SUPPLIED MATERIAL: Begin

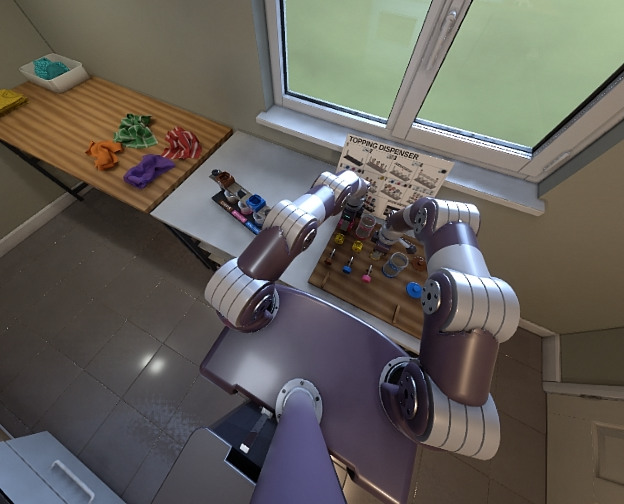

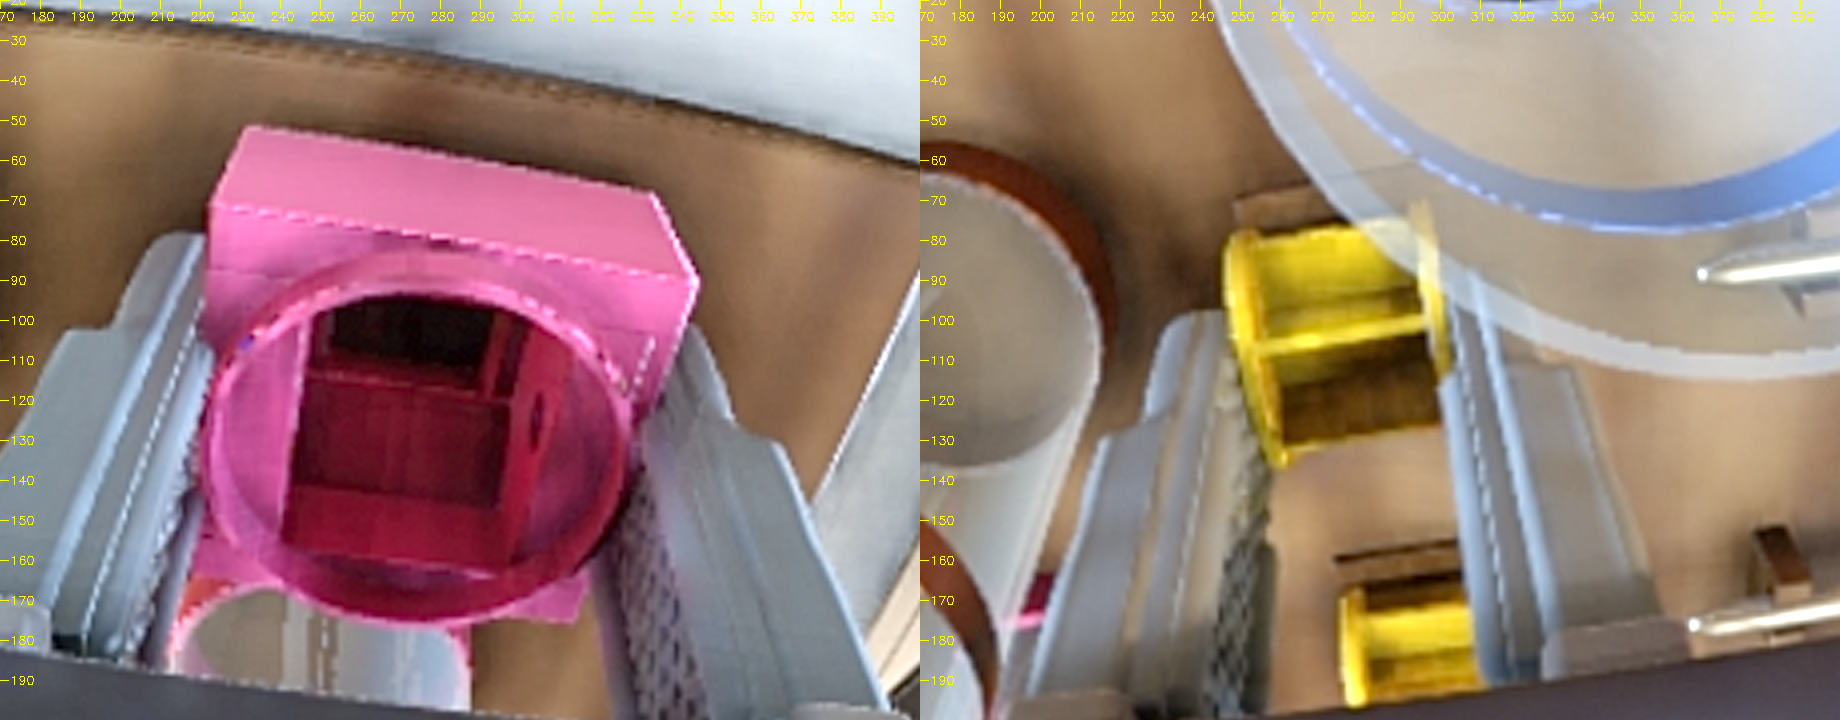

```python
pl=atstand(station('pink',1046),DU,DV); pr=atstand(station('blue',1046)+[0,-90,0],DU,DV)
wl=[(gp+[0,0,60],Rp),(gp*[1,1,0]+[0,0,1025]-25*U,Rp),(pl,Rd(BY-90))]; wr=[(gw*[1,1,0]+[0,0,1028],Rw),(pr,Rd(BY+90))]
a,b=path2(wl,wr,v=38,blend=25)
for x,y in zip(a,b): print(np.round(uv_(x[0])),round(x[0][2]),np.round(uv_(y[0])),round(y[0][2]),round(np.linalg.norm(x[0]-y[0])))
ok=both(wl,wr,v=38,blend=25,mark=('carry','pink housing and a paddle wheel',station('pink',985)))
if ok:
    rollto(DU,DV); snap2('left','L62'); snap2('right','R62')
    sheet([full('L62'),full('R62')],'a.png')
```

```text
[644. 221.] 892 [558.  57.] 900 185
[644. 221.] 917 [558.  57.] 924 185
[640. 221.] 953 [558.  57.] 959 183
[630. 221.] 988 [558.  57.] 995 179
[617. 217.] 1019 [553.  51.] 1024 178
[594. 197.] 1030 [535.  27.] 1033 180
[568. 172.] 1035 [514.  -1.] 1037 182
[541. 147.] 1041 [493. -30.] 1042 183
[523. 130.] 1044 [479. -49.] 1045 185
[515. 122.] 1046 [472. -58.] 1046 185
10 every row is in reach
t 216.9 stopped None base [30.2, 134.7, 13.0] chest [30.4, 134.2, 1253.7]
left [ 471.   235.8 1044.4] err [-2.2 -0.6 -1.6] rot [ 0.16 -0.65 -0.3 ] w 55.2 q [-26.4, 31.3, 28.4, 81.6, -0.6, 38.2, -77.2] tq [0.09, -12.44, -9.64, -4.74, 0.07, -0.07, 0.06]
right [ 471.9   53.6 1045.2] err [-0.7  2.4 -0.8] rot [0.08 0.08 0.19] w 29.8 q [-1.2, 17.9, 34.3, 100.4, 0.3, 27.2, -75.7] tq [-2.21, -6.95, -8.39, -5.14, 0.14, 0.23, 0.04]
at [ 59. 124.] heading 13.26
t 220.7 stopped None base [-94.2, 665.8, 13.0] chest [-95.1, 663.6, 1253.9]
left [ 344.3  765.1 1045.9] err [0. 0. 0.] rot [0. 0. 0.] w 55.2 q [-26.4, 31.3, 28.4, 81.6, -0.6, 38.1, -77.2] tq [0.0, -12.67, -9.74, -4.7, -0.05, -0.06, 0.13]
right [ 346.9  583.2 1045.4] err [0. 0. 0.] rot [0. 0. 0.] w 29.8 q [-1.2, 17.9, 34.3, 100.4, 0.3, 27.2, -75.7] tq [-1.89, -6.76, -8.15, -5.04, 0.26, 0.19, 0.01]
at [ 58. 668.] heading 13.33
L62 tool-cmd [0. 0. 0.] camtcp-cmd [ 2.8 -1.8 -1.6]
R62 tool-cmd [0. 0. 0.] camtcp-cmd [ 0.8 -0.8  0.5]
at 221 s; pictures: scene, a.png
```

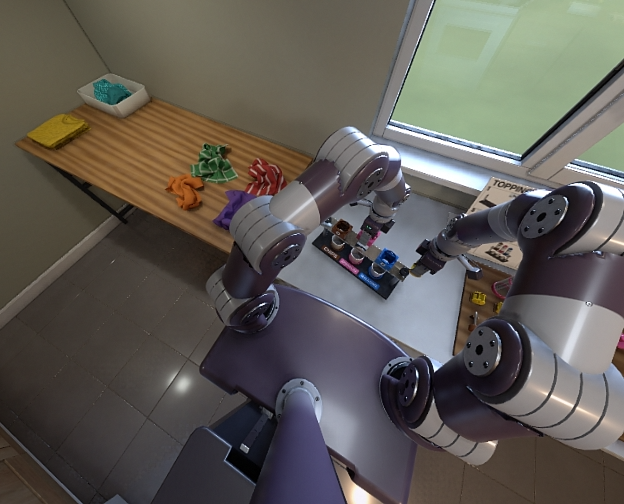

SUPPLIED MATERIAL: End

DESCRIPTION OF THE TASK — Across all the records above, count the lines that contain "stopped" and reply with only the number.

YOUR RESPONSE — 2